Social media influencer pleads guilty to $1m US pandemic loan fraud
07.03.2023 - 06:57
/ msn.com
A social media influencer has pleaded guilty to fraudulently obtaining more than $1m in COVID-19 pandemic-related loans from the US government used to fund a lavish lifestyle which she flaunted on Instagram. Danielle Miller, a self-proclaimed con artist whose scams have been chronicled in a New York Magazine profile last year, appeared before a general judge in Boston by video from a prison cell to plead guilty to wire fraud and aggravated identity theft charges.

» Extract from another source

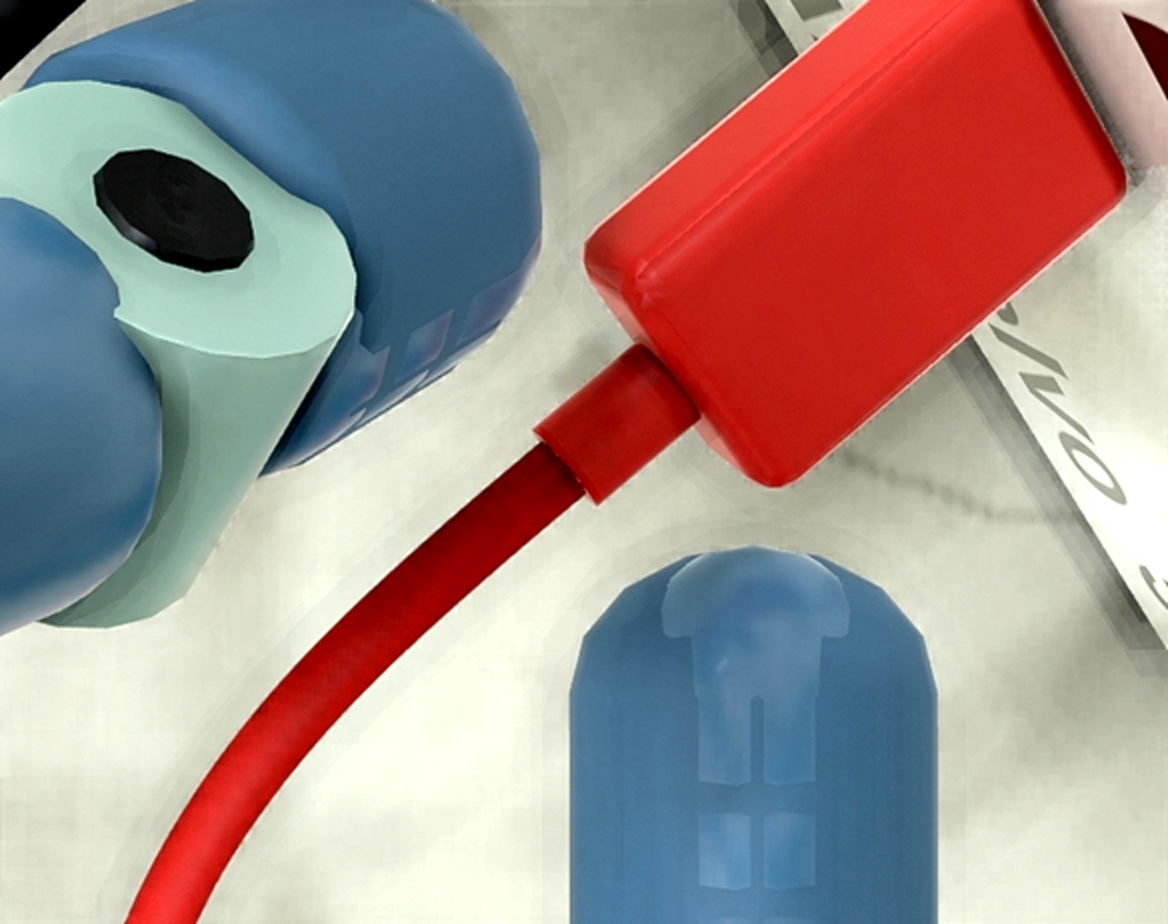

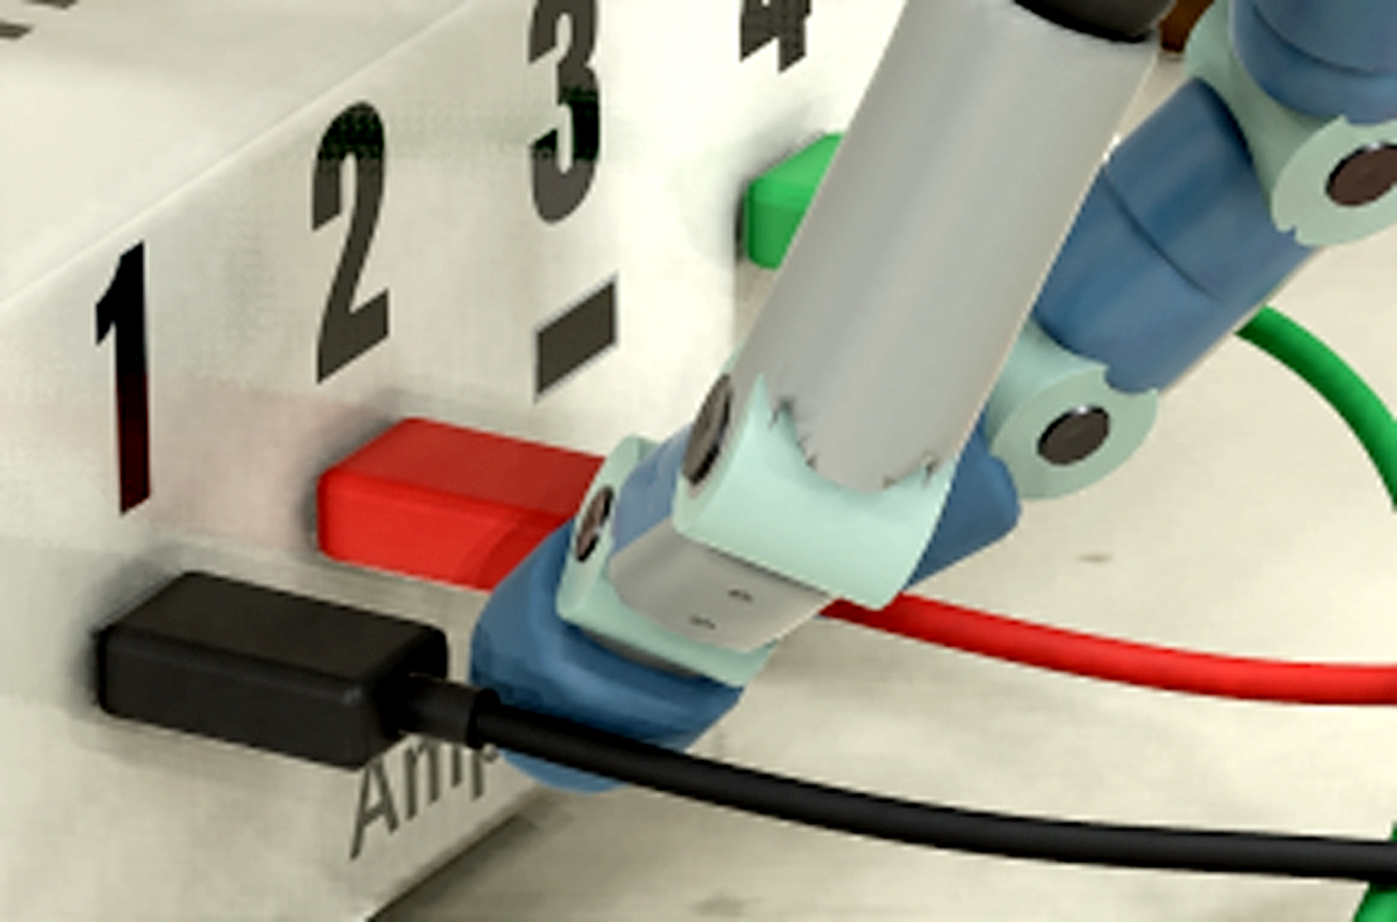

The 33-year-old also agreed to forfeit $1. 3m (£1m) as part of a plea deal with prosecutors and serve six years in prison, 16 months of which could overlap with a five-year sentence she was handed in October in a separate Florida bank fraud case.
Miller has been accused by prosecutors of using the identities of more than 10 people to fraudulently set up bank accounts and obtain more than $1m (£831,450) in pandemic-related loans intended for small businesses. She is said to have spent the money on travel and luxury items including a Rolex, a Louis Vuitton bag and Dior shoes, as well as posting photos on Instagram of herself at opulent hotels in California where she used a bank account in the name of one of her victims.
Miller, originally from New York, is the daughter of a former New York State Bar Association president and was also a student at the prestigious Horace Mann School. She was already facing charges in a separate Florida state court fraud case when she was arrested in May 2021 at a luxury apartment in Miami, which she had moved into during the pandemic.